MM: It’s sort of the most literal representation of breaking the fourth wall, in that you’re forcing everyone to literally look at the labour that goes on behind, in that case chairs. And then it’s a small leap to the history of labour itself and the question of labour organizing, which is something you flirt with. I’m thinking of the chairs you make for your work All Thumbs and how you post each new chair on Instagram with a little comment.

So, there’s this post with one of the chairs: “Day 375: As workers’ morale plummets, unfortunate accidents are more and more common.” Another says, “All Thumbs: Health guidelines.” Another says, “All Thumbs on a budget.” These speak to a working-class concern.

LC: Well, they’re speaking to the reality of industrial work. And for me it’s tongue-in-cheek in the sense that this is about as “artisan” as it can be, like beyond function. It [the chair] isn’t just a one-off, it’s useless! And using Instagram as the platform enters into this fantasy notion of how we brand ourselves online as artists, how we create products for consumption and how we try to sell them.

MM: I also wanted to ask you about Grand National Holiday, a series of mugs with decals on them. This is the work you’ll have in the Exiles from the Future Vol 2 show, and it’s just straight up about organizing, labour, coffee breaks, the history of a particular factory. What was the inspiration for that work?

LC: Well, that piece and Closed Shop and Francis Place are three pieces that look at specific historical moments, within the context of labour. “Grand National Holiday” is basically the first term used for a general strike. It was coined by William Benbow, who ran a coffee shop in England during the Industrial Revolution and facilitated labour organizing in its most nascent form. And he proposed, in a sort of whimsical way, a Grand National Holiday which would be a spontaneous holiday that all workers would take, all at once. It’s the most heartening version of a general strike. Benbow conceived of it as something that would be taken not just to advance the concerns of people who had little to no rights at the time, but that it would be something taken for pleasure. It’s a delightful idea, and it connects well to art and my relationship with it.

So, I found this graphic in a book about union organizing. It’s a very simple Figure A and a Figure B illustration, with all of these people with letters on their shirts in a jumbled crowd in Figure A and then all lined up in a row in Figure B, where the letters spell out “Organize.”

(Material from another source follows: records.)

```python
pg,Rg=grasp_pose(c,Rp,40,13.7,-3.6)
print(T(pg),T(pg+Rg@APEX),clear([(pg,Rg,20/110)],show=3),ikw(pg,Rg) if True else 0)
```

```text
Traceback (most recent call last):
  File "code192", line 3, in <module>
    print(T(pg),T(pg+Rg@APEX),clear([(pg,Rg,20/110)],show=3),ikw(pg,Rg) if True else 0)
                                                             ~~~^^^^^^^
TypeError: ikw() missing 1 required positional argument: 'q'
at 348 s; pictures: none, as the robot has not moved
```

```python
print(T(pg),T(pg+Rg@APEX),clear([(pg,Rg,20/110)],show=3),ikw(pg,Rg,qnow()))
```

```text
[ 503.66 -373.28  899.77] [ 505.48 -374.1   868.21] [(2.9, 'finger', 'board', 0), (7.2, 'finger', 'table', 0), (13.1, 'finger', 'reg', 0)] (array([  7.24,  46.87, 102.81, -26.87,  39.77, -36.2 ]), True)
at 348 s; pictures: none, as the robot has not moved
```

I tried to make this almost literal, holdable history lesson and have it be a piece that is inherently social. For a while I was stuck on the idea of having it be not functional – initially it was conceived with one of the mugs being broken. But now I really like the idea that they are something that can be used. Because the tension I was interested in, is illustrated in liberating the piece from its “shelf status.”

Once it comes off the shelf and gets used by people, it does what the work is supposed to do anyway – which is to both challenge the utopian visions we create for ourselves about what organizing looks like, and still get people together in a room, sitting together and drinking coffee.